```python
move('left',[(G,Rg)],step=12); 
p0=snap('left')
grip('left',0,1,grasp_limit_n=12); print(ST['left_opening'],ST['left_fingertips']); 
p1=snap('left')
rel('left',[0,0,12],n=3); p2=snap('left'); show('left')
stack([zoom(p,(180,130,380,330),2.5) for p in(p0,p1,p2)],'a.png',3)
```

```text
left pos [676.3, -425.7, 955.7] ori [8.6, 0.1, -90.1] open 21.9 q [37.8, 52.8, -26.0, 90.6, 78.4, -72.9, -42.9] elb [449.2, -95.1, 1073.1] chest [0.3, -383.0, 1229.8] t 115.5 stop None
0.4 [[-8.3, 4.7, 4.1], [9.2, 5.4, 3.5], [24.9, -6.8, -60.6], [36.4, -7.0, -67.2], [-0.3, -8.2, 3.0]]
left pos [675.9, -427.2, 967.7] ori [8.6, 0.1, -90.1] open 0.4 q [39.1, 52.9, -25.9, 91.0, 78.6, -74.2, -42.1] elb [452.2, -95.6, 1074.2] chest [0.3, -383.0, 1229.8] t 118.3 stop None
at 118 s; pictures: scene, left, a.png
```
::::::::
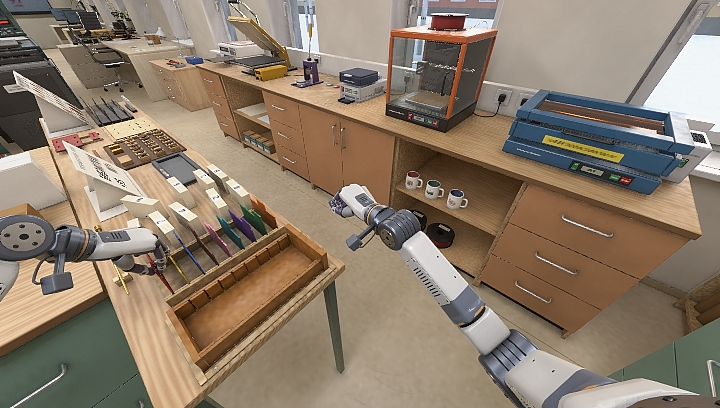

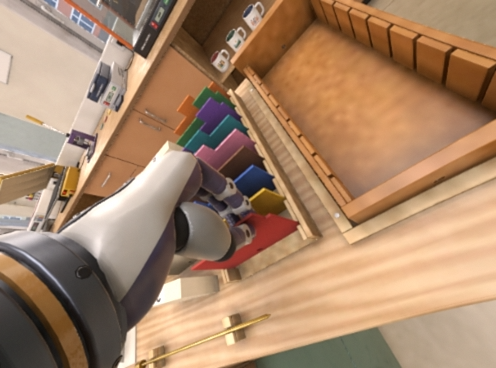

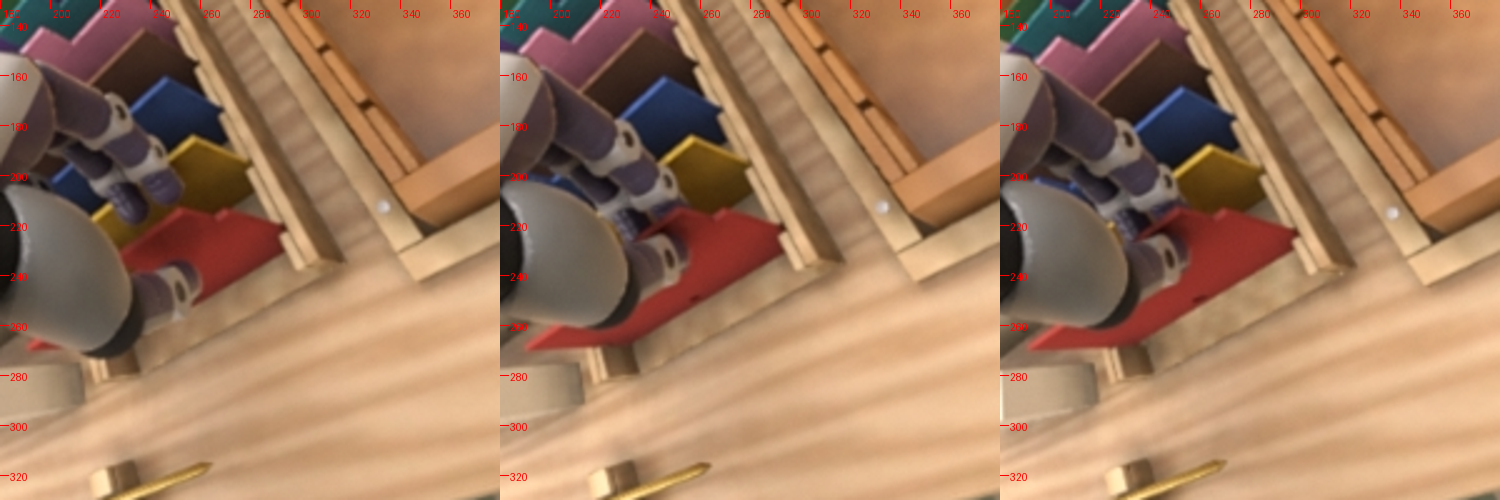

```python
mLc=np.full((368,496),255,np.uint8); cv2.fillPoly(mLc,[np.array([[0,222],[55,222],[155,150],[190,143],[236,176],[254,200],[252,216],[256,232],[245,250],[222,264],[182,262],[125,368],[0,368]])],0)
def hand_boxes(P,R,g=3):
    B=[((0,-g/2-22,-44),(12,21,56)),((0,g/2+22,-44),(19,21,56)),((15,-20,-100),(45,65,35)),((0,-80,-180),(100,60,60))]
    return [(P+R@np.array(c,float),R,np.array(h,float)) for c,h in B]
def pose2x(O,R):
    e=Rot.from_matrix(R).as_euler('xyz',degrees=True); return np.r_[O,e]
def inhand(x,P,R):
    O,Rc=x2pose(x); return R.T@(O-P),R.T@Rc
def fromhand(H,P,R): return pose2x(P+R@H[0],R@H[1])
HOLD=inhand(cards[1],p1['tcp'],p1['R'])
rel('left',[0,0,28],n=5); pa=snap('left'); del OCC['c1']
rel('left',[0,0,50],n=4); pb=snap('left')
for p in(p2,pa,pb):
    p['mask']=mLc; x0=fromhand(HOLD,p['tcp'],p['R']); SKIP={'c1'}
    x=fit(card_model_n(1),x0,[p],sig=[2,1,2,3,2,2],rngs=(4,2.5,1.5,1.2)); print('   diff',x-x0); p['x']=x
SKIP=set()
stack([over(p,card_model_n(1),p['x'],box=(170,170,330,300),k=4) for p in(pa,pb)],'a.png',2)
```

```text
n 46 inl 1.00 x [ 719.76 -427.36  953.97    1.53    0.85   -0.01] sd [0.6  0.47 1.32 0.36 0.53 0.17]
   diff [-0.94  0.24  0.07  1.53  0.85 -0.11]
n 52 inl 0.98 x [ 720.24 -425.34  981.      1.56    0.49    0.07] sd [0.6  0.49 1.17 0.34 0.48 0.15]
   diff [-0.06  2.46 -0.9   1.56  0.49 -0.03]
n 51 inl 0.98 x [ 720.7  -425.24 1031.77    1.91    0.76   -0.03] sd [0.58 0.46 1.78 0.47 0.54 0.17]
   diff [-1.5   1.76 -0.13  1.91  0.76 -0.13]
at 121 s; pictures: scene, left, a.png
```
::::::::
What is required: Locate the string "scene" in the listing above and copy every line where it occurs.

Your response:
at 118 s; pictures: scene, left, a.png
at 121 s; pictures: scene, left, a.png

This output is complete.